Application of exhaustive scans is not limited to association testing and could be useful in further applications, in particular for studying methylation and evolutionary selection. In fact, our preliminary results show that the exhaustive scan is feasible for the study of selection when used with SFS-based tests such as Tajima’s D (data not shown). This is due to the fact that the computational complexity of SFS-based tests is independent from the number of individuals in the study, since only allele count data is required. As a consequence, the quadratic space of all contingent regions can be computed by brute force, even for very large data sets. Moreover, modern, efficient coalescent simulators such as msprime [31] and fastsimcoal2 [32] can be used to simulate the null model under neutral evolution under realistic demographic histories [33], which can be used for FWER-controlled p values.

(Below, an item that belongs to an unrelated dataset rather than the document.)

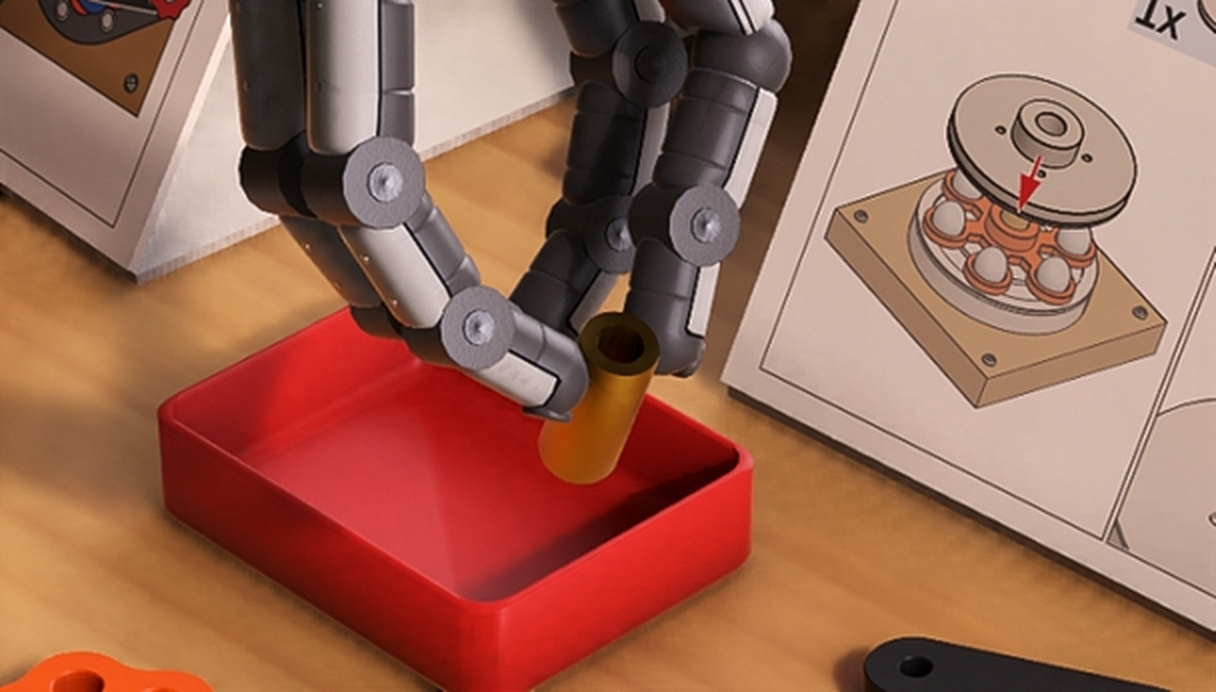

In summary, we developed a method that allows for an exhaustive scan of all possible contiguous genomic regions with the collapsing test and eliminates the choice of candidate bins. Instead, the space of all possible bins is tested. This eliminates binning as a source of type II error and is expected to improve power. Furthermore, the speed-up by several orders of magnitude allows for computation of nonconservative genome-wide significance thresholds by permutation, leading to improved power when compared with conservative correction methods such as Bonferroni’s. We show that GECS indeed improves statistical power in both simulated and empirical data sets.